SAN FRANCISCO—Researchers at Stanford University have developed a lithium-ion battery that cycles on and off based on temperature to prevent battery fires.
Traditional lithium-ion batteries can overheat if punctured or shorted, and can catch fire or explode at about 300 degrees Fahrenheit. Techniques such as adding flame retardants to an electrolyte make the battery nonfunctional and, thus, don't truly solve a problem, said Stanford engineer Yi Cui.
To solve this issue, Cui, chemical engineering professor Zhenan Bao, and postdoctoral scholar Zheng Chen turned to nanotechnology and a wearable body temperature monitor recently invented by Bao. The sensor is made of a plastic material and is embedded with tiny particles of nickel that have nanoscale spikes protruding from their surface. For use in batteries, researchers coated the spiky nickel particles with graphene, an atom-thick layer of carbon, and embedded the particles in a thin film of elastic polyethylene.

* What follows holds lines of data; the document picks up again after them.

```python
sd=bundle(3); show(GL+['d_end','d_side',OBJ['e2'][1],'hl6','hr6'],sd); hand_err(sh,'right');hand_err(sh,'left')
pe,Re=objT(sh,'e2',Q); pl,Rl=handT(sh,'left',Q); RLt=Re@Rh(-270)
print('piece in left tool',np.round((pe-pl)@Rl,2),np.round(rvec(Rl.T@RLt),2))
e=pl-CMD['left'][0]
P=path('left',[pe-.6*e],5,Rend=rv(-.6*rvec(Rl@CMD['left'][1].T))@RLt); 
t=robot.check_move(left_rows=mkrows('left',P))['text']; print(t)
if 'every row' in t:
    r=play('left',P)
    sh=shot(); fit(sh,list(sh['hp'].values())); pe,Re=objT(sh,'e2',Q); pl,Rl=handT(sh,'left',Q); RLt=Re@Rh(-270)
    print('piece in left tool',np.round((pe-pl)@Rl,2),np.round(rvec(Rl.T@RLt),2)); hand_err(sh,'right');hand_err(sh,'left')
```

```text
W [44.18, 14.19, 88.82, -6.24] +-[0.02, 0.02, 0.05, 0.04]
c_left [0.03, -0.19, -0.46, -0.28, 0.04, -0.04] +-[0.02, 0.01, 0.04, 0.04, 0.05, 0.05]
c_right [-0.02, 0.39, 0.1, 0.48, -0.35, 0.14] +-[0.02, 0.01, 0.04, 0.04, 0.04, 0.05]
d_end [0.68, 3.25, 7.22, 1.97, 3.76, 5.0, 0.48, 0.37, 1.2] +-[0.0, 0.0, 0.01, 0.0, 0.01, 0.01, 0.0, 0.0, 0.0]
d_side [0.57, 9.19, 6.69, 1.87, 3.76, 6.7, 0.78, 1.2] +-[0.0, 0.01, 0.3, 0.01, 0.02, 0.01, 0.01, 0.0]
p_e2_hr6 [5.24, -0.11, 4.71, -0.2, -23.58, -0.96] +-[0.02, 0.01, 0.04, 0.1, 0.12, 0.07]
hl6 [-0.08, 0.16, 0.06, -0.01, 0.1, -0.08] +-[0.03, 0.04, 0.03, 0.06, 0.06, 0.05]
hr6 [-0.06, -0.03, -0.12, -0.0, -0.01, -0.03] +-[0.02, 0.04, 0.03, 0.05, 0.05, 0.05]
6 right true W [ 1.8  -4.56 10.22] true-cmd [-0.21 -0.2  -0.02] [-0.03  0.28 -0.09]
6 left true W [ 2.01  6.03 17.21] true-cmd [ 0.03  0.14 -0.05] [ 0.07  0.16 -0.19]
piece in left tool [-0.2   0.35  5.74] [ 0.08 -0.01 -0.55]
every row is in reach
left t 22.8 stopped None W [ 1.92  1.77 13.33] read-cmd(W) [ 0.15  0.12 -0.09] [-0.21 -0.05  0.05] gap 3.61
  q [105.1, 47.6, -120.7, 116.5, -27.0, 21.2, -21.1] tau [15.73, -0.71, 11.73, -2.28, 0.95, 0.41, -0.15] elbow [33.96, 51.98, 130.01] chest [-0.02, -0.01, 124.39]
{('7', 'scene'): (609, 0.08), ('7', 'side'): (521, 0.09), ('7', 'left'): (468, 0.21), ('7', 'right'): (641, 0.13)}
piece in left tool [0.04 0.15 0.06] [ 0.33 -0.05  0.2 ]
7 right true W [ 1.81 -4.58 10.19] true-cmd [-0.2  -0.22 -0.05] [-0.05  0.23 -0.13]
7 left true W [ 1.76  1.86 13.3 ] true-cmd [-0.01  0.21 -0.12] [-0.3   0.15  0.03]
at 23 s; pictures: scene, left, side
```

"We attached the polyethylene film to one of the battery electrodes so that an electric current could flow through it," Chen, the lead author of the study, said in a release. "To conduct electricity, the spiky particles have to physically touch one another. But during thermal expansion, polyethylene stretches. That causes the particles to spread apart, making the film non-conductive so that electricity can no longer flow through the battery."
Nanoparticles of graphene-coated nickel. (Source: Stanford/Image: postdoctoral scholar Zheng Chen)
Above 160 F, the polyethylene film expands, causing the spiky particles to separate and the battery to shut down. When the temperature drops to 160 F, the polyethylene shrunk, the particles came back into contact, and the battery started generating electricity again. Bao said they can tune the temperature based on the number of nickle particles and the type of polymer.
Researchers repeatedly applied heat to the battery with a hot-air gun to test stability. Each time, the battery shut down when it got too hot and quickly resumed operating when the temperature cooled.
The research was supported by the SLAC National Accelerator Laboratory and the Precourt Institute for Energy at Stanford. The battery study is published in the Jan. 11 issue of the journal Nature Energy.